Мудрищев повертел в руках незатертый шлем, вздохнул и водрузил его на полку шкафа.
– Не надо, Левушкин. Не надо. Я ведь все понимаю. До чего-то сам успел дотумкать, а в остальном ваш коллега просветил. Я вас подставил, Левушкин. И не однажды. И крепко подставил. Я не собираюсь оправдываться. Просто я хотел, чтобы все было, как положено. По уставу. Но жизнь – она не устав. Она, в этом плане, корректив требует. Тьфу ты, опять эта дурацкая фраза… Тысячу раз ее забыть зарекался, и не могу никак… Да не в этом дело… В общем… Я здесь лишний, Левушкин. Меня никто не воспринимает всерьез. Я нескладен, смешон. Я глуповат в сравнении с вами, молодыми.
– Майор…
– Да-да, я знаю, все так считают. Я вам больше не начальник, но не перебивайте, Левушкин. Если я не скажу этого сейчас, то никогда не скажу. Я занимаю чужое место. Да. Но и у маленьких людишек есть гордость. И честь, в конце-концов. Как бы пафосно это ни звучало.
– А если наступает момент, когда надо переступить через гордость и честь? Не ради себя, но ради других?
– Оставьте это, Левушкин. Я, по долгу службы, сказал в своей жизни столько пафосных фраз, что у меня на них аллергия. Всем будет лучше, если я уйду.
Олег второй раз за день ударил кулаком по столу:
– А кто будет в пекло лезть? Вот эти вчерашние курсанты? Как Некипелов? Как Бочин? Кто следующий? Хватит себя жалеть, майор. Хватит. Зажмите вашу жалость в кулак, придавите, насколько сил хватит, и давайте работать. Притремся. Алмаз, и тот притирается, а мы люди. При желании общий язык найти сможем.
В кабинет постучали.
– Да-да,- резко ответил Мудрищев.- Входите, не заперто.

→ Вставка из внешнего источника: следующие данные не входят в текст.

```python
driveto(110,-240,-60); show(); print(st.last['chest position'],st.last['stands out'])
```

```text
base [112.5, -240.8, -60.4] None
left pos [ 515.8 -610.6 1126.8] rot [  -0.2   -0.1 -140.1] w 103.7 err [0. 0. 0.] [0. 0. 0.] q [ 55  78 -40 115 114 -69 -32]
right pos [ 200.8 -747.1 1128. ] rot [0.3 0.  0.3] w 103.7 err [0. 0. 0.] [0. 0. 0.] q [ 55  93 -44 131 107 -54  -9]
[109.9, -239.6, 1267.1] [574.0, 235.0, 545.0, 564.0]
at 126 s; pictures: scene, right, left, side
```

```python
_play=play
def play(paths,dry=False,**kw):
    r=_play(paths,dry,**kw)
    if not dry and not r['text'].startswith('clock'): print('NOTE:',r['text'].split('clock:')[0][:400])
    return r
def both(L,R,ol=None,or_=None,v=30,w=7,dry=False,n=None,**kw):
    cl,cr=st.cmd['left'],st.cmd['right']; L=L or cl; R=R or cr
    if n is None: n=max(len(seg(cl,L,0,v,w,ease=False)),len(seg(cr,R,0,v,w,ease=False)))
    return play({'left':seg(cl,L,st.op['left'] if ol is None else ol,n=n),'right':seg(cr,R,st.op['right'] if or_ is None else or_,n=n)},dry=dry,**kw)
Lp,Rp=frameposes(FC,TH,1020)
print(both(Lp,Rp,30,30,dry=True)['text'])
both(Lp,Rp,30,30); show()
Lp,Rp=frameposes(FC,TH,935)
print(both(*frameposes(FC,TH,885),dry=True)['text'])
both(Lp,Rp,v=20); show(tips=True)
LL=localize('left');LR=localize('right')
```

Двери открылись. В коридоре перед кабинетом собралось все отделение.
– Мы это…- замялся Рыжов,- Варфоломей Модестович, вы селектор не это… не выключили.
Мудрищев густо покраснел и махнул рукой:
– Смешно. А-а, что уж теперь…
Рыжов покосился на остальных и вздохнул:
– Короче, я скажу, да? Мы тут, короче, сидели, и это…
– Формулируй уже,- приказал Олег.
– Да. В общем, будет правильно, если вы останетесь. Вот…
Мудрищев промолчал, и Лапин добавил:
– Так все считают, правда. Оставайтесь с нами.
– Так уж и все,- прищурился майор.
Тогда Грозных молча напялил форменный берет и поднес руку к виску. Остальные также натянули береты и отдали честь.
– Так что, товарищ майор,- подмигнул Рыжов,- остаетесь?
Штольц прошел в кабинет, снял с полки шлем и нахлобучил его на Мудрищева:
– Герр майор остается,- объявил он.- Дас ист факт.
***
Игорь крякнул от натуги, переваливая оглушенного противника через плечо. Обмякшее тело ухнуло в рыхлый снег и вяло забарахталось там.
Услышав за спиной короткий выдох второго нападающего, он рефлекторно выбросил руку назад. Блок смягчил удар. В глазах полыхнуло, но сознание не погасло. Игорь рухнул на спину. В голове промелькнуло: «Кажется, теперь – все».
Нападающий замахнулся снова. Игорь ударил его по ноге. Ребро подошвы ботинка пришлось аккурат на берцовую кость. Противник взвыл и присел от боли. Игорь прыжком вскочил на ноги.
Первый уже оклемался и ползком выбирался на тропинку. Удар ногой с разворота снова свалил его в сугроб.
– Пусти, пусти, дай мне его,- зашептал задний.- Отойди!
– Отлезь,- прошипел второй,- ща я его сам достану. Ну, сука… Молись…
Раздался щелчок раскрывшегося ножа. Серебристое лезвие заблестело в лунном свете, перескакивая из одной ладони нападающего в другую. Бандит приближался, ощерившись по-волчьи. Лица его было не разглядеть, только золотые коронки сверкали в темноте, да на шапке фосфоресцировала надпись «sport». Игорь вдруг вспомнил, что золотозубый в такой же шапке ехал с ним в автобусе от самого донорского центра.
Игорь промокнул рукавом разбитую губу и принялся потихоньку отступать, оценивая ситуацию. И тут в тылу противника послышались торопливые шаги.
– Атас!- прошипел задний.- Спалимся!
– Не свисти,- цыкнул тот, что с ножом.- Разберись лучше с тем. Этого я сам урою.
Задний развернулся и тотчас болезненно всхлипнул: неизвестный сходу нанес ему рубящий удар в горло. Бандит, захрипев, повалился на карачки.